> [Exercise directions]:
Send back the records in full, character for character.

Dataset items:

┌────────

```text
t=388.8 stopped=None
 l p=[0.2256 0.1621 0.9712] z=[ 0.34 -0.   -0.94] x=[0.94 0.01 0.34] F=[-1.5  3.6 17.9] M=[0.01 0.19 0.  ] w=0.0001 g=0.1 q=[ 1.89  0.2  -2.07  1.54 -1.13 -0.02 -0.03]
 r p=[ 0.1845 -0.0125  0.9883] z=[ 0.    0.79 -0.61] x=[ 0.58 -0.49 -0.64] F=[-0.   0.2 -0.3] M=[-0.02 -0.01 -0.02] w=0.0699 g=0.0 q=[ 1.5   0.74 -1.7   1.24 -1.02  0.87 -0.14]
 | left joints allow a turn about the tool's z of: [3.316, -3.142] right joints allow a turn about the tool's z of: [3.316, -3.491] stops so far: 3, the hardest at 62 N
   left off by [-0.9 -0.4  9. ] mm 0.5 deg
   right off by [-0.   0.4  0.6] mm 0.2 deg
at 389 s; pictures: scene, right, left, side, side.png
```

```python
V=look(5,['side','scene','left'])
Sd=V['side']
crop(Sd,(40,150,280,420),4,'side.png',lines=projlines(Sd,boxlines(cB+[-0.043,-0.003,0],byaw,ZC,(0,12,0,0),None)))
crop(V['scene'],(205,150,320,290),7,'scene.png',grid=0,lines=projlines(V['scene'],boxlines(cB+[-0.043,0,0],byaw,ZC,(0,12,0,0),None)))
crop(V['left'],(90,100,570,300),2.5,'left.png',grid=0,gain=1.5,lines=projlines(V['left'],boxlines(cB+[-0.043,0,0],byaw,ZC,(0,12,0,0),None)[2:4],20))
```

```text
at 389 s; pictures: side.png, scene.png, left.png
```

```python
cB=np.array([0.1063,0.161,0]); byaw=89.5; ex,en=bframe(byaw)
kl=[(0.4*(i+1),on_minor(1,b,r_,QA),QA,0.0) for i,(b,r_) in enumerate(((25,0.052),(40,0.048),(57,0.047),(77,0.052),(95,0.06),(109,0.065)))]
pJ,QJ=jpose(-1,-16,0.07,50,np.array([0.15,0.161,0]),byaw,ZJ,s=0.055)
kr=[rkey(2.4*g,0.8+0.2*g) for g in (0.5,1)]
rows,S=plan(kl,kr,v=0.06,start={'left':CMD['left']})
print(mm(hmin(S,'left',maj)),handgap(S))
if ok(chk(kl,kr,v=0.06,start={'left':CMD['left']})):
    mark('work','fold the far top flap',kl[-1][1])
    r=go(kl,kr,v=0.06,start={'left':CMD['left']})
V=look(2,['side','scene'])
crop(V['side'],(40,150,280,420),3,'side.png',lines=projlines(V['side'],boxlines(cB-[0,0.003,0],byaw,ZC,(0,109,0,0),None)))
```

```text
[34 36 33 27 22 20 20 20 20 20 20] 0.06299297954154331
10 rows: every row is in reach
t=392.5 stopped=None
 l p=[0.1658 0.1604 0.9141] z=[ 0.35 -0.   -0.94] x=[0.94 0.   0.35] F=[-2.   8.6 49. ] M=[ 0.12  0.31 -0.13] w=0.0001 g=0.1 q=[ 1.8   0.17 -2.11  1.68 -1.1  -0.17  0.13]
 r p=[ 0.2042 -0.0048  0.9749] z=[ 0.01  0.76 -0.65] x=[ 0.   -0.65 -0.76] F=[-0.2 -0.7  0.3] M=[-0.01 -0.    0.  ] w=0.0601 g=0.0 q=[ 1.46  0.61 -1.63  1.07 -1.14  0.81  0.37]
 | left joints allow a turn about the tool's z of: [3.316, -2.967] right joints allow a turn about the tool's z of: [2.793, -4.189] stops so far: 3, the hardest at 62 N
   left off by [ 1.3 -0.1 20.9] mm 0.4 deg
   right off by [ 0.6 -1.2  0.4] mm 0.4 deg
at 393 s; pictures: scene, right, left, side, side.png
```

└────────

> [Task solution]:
```text
t=388.8 stopped=None
 l p=[0.2256 0.1621 0.9712] z=[ 0.34 -0.   -0.94] x=[0.94 0.01 0.34] F=[-1.5  3.6 17.9] M=[0.01 0.19 0.  ] w=0.0001 g=0.1 q=[ 1.89  0.2  -2.07  1.54 -1.13 -0.02 -0.03]
 r p=[ 0.1845 -0.0125  0.9883] z=[ 0.    0.79 -0.61] x=[ 0.58 -0.49 -0.64] F=[-0.   0.2 -0.3] M=[-0.02 -0.01 -0.02] w=0.0699 g=0.0 q=[ 1.5   0.74 -1.7   1.24 -1.02  0.87 -0.14]
 | left joints allow a turn about the tool's z of: [3.316, -3.142] right joints allow a turn about the tool's z of: [3.316, -3.491] stops so far: 3, the hardest at 62 N
   left off by [-0.9 -0.4  9. ] mm 0.5 deg
   right off by [-0.   0.4  0.6] mm 0.2 deg
at 389 s; pictures: scene, right, left, side, side.png
```

```python
V=look(5,['side','scene','left'])
Sd=V['side']
crop(Sd,(40,150,280,420),4,'side.png',lines=projlines(Sd,boxlines(cB+[-0.043,-0.003,0],byaw,ZC,(0,12,0,0),None)))
crop(V['scene'],(205,150,320,290),7,'scene.png',grid=0,lines=projlines(V['scene'],boxlines(cB+[-0.043,0,0],byaw,ZC,(0,12,0,0),None)))
crop(V['left'],(90,100,570,300),2.5,'left.png',grid=0,gain=1.5,lines=projlines(V['left'],boxlines(cB+[-0.043,0,0],byaw,ZC,(0,12,0,0),None)[2:4],20))
```

```text
at 389 s; pictures: side.png, scene.png, left.png
```

```python
cB=np.array([0.1063,0.161,0]); byaw=89.5; ex,en=bframe(byaw)
kl=[(0.4*(i+1),on_minor(1,b,r_,QA),QA,0.0) for i,(b,r_) in enumerate(((25,0.052),(40,0.048),(57,0.047),(77,0.052),(95,0.06),(109,0.065)))]
pJ,QJ=jpose(-1,-16,0.07,50,np.array([0.15,0.161,0]),byaw,ZJ,s=0.055)
kr=[rkey(2.4*g,0.8+0.2*g) for g in (0.5,1)]
rows,S=plan(kl,kr,v=0.06,start={'left':CMD['left']})
print(mm(hmin(S,'left',maj)),handgap(S))
if ok(chk(kl,kr,v=0.06,start={'left':CMD['left']})):
    mark('work','fold the far top flap',kl[-1][1])
    r=go(kl,kr,v=0.06,start={'left':CMD['left']})
V=look(2,['side','scene'])
crop(V['side'],(40,150,280,420),3,'side.png',lines=projlines(V['side'],boxlines(cB-[0,0.003,0],byaw,ZC,(0,109,0,0),None)))
```

```text
[34 36 33 27 22 20 20 20 20 20 20] 0.06299297954154331
10 rows: every row is in reach
t=392.5 stopped=None
 l p=[0.1658 0.1604 0.9141] z=[ 0.35 -0.   -0.94] x=[0.94 0.   0.35] F=[-2.   8.6 49. ] M=[ 0.12  0.31 -0.13] w=0.0001 g=0.1 q=[ 1.8   0.17 -2.11  1.68 -1.1  -0.17  0.13]
 r p=[ 0.2042 -0.0048  0.9749] z=[ 0.01  0.76 -0.65] x=[ 0.   -0.65 -0.76] F=[-0.2 -0.7  0.3] M=[-0.01 -0.    0.  ] w=0.0601 g=0.0 q=[ 1.46  0.61 -1.63  1.07 -1.14  0.81  0.37]
 | left joints allow a turn about the tool's z of: [3.316, -2.967] right joints allow a turn about the tool's z of: [2.793, -4.189] stops so far: 3, the hardest at 62 N
   left off by [ 1.3 -0.1 20.9] mm 0.4 deg
   right off by [ 0.6 -1.2  0.4] mm 0.4 deg
at 393 s; pictures: scene, right, left, side, side.png
```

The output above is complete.